Им дали право ненавидеть. Когда ненависть становится государственной идеологией, а зло - законом.
Ловушка лояльности: почему запущенный механизм репрессий неизбежно сожрет своих создателей.
Этот рассказ — социально-философская притча о том, как общество постепенно привыкает считать жестокость добродетелью, а донос и ненависть — проявлением гражданской доблести. Здесь важно не столько насилие само по себе, сколько страшная перемена в человеческом сознании: когда сострадание объявляется слабостью, сложная мысль — изменой, а грубая сила получает моральное оправдание.
Уездный город N. показан как уменьшенная модель государства, где власть сначала поощряет примитивную ярость ради удобства управления, а затем сама становится её жертвой. Главный смысл рассказа — в том, что зло, однажды узаконенное и объявленное священным, никогда не остаётся под контролем. Оно неизбежно начинает пожирать всех подряд, включая тех, кто его породил.

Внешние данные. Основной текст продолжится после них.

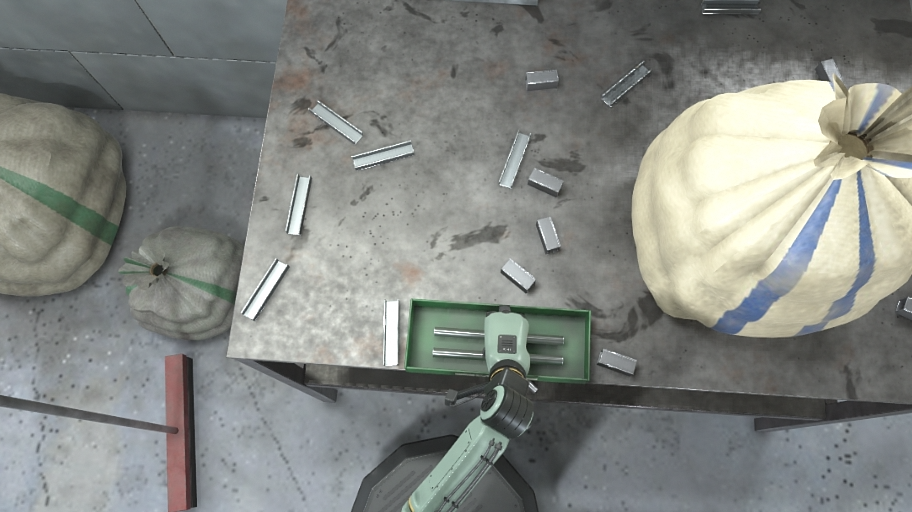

История Володи Неделкина — это история человека, пытающегося сохранить способность видеть в других людях людей, даже тогда, когда окружающий мир требует только ненавидеть и подчиняться.
«Багровые стрелы»
Багровые стрелы на карте России: куда указывают сегодня?

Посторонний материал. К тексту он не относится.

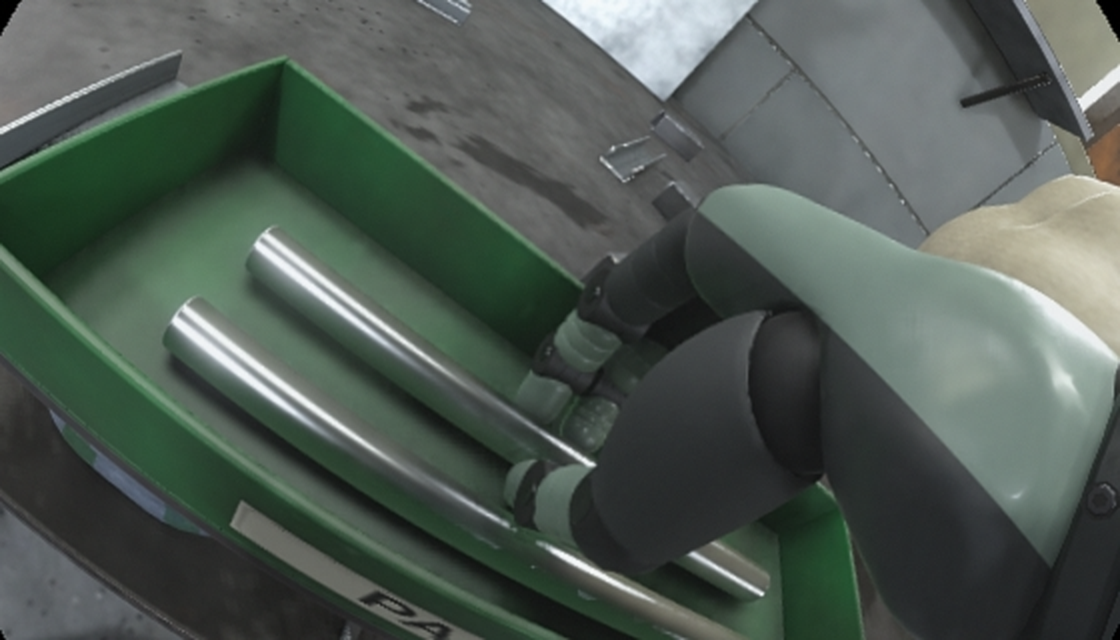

В уездном городе N. пахло пылью, сухой липой и керосином из лавки купца выездной руки Елпидифорова. По случаю майского зноя ставни присутственных мест были притворены, и город казался вымершим, если бы не гимназисты, которых кучей, точно овец, загнали в прохладную анфиладу земского музея.
Анна Андреевна, учительница словесности — дама с поджатыми губами и белым воротничком, пахнущим антоновскими яблоками, — вела их мимо чучела двухголового теленка и застекленных витрин с пожелтевшими ведомостями холерного барака 1892 года. Гимназисты, томясь от жары, шаркали стоптанными каблуками.
В самом конце залы, у окна, выходящего на глухой забор акцизного управления, помещался новый, недавно устроенный попечительством отдел. Рядом с тульским пузатым самоваром, принадлежавшим некогда покойному протопопу, и медным тазом для варки варенья, висел большой холст. На холсте масляными, еще не просохшими красками были выведены жирные багровые стрелы. Они яростно кололи карту уезда, упираясь остриями в мирные деревни Выселки и гнилые болота.
Под картой, на бархатной подушечке, лежали три ржавых затвора от берданок, парадные портупеи и вырезка из губернских ведомостей с передовицей господина урядника Мымрикова. В статье, отпечатанной жирным шрифтом, значилось: «Об окончательном искоренении сомнения как главном залоге благочиния. Кто не с нами всем сердцем, тот суть гниль и подлежит зачищению с лица земли земской».
— Обратите внимание, господа, — ровным, бесстрастным голосом заговорила Анна Андреевна, указывая кончиком костяного зонтика на багровые стрелы. — Сие есть наглядное изображение торжества духа над дряблостью мысли. Наш уезд, погрязший было в земских спорах о школах и больницах, обрел истинную твердыню. Бойцы наши, слава Богу, зачистили слободку от неблагонадежных элементов с тою же аккуратностью, с какой хорошая хозяйка выводит клопов. Без остатка.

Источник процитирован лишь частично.